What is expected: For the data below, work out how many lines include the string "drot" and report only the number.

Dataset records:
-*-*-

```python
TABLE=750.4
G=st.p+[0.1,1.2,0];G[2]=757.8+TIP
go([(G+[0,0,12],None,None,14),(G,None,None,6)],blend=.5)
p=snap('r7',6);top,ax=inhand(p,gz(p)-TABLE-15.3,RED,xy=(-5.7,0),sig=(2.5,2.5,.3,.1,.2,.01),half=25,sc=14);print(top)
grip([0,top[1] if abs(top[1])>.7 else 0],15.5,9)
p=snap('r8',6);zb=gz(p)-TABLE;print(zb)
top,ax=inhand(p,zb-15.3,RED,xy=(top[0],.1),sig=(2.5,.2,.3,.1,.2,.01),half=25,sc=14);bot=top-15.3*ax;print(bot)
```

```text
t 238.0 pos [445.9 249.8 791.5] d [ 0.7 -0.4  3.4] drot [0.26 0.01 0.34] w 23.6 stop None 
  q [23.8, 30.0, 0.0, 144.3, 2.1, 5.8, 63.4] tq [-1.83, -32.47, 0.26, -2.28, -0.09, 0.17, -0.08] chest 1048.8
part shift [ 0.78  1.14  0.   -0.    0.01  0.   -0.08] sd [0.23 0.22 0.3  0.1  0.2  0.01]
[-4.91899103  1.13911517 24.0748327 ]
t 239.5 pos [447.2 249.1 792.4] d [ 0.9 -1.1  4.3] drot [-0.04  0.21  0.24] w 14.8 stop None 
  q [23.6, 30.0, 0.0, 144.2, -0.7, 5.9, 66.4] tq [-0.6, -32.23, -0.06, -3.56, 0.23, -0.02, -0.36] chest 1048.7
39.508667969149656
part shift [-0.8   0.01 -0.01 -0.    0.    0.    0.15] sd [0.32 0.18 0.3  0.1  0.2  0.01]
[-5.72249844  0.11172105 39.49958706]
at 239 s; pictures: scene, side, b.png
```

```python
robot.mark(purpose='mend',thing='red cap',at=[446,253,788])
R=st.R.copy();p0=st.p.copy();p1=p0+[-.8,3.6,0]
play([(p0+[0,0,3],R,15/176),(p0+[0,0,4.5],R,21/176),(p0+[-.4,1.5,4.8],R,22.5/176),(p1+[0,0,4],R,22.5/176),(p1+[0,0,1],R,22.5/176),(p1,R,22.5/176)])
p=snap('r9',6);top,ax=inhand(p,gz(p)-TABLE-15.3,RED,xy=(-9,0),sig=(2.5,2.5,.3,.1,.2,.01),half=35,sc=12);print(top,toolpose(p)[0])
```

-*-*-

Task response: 2